Na manhã de 7 de setembro de 2026, antes do ato bolsonarista programado na Avenida Paulista, Flávio Bolsonaro e Tarcísio de Freitas participaram de um culto na Igreja Mundial do Poder de Deus. Tarcísio falou do púlpito; Flávio fez uma oração pela “nação”. O apóstolo Valdemiro Santiago exibiu aos fiéis um vídeo de André Mendonça, gravado em março, apresentando-o como mensagem para aquela ocasião. Na avenida, apareceram camisetas com as frases “Força, Mendonça!” e “Oramos por você!”.

O ministro não havia produzido aquele vídeo para a campanha. É justamente por isso que sua recontextualização diz tanto para uma parcela da sociedade: em poucos dias, uma controvérsia sobre condutas, relatórios e limites institucionais no Supremo Tribunal Federal (STF) havia sido convertida em uma cena religiosa e eleitoral[1]. Menos de 24 horas após essa cena ritual, Mendonça determinou o afastamento preventivo do diretor-geral da Polícia Federal e do diretor de Inteligência da corporação.
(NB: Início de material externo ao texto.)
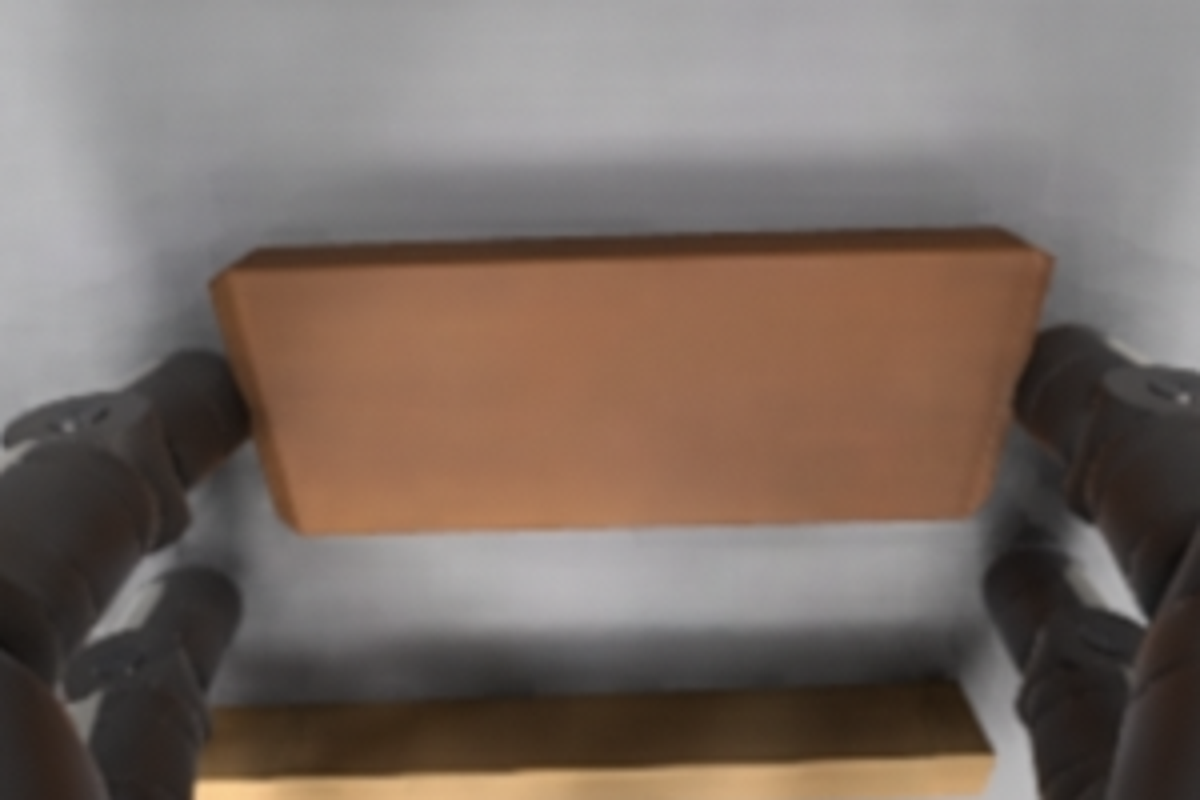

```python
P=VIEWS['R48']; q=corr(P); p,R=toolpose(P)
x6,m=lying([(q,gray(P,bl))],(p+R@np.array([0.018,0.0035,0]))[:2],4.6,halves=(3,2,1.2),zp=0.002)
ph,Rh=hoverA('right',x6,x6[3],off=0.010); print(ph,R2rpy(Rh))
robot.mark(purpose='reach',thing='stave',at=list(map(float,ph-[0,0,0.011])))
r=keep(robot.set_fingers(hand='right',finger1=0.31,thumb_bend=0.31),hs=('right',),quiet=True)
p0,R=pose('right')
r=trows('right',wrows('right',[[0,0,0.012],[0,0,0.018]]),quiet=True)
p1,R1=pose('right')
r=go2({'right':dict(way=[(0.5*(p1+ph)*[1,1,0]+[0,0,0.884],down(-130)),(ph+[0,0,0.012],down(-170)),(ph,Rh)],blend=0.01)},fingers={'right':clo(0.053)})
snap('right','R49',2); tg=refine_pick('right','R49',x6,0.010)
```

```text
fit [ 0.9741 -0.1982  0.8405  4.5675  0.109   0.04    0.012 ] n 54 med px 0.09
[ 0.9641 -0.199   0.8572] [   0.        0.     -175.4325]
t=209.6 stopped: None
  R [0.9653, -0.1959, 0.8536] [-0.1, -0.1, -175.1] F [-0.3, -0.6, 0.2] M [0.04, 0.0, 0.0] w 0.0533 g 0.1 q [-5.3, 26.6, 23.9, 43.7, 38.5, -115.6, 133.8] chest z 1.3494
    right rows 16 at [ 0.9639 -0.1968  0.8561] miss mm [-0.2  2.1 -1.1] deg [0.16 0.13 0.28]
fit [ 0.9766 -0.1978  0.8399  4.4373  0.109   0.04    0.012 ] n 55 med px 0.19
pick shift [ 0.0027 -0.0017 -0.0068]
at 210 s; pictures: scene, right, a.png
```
A crise deixava de ser apenas um embate entre gabinetes do Supremo, o que já era extremamente grave, e alcançava a cadeia de comando de uma instituição de Estado.

Há um aspecto particularmente sensível nos próprios autos. Um dos relatórios, tal como reproduzido na decisão, mencionou a ‘matriz religiosa comum’ de Mendonça e Messias e o apoio de igrejas às suas indicações como possível chave para interpretar a ausência de recurso da AGU. Mendonça chamou essa associação de ‘abjeta e leviana’[2]. Se a fé compartilhada foi usada como atalho inferencial sem evidência de conduta, há discriminação e abuso analítico a apurar. O reconhecimento desse problema, contudo, não autoriza a operação inversa: transformar toda investigação do ministro em perseguição aos evangélicos ou sua reação institucional em ato de um ‘ungido’ acima de qualquer questionamento. É precisamente porque a religião não pode valer como indício de culpa que tampouco pode valer como presunção de inocência ou como fonte extraconstitucional de poder.

Na arena política, porém, a pergunta começou a mudar. Em vez de “o que cada autoridade fez e como pode demonstrá-lo?”, passou-se a perguntar “de que lado está o povo de Deus?”. Mendonça foi apresentado como pastor perseguido, “mártir” e contraponto moral a Moraes. Michelle Bolsonaro chamou-o de “escolhido e ungido do Senhor”[3]. Pedidos de esclarecimento passaram a ser apresentados como agressões contra uma comunidade religiosa. Essa mudança de linguagem não é um mero detalhe retórico. É a operação que busca transformar a identidade confessional de um agente público em um escudo contra a responsabilização institucional.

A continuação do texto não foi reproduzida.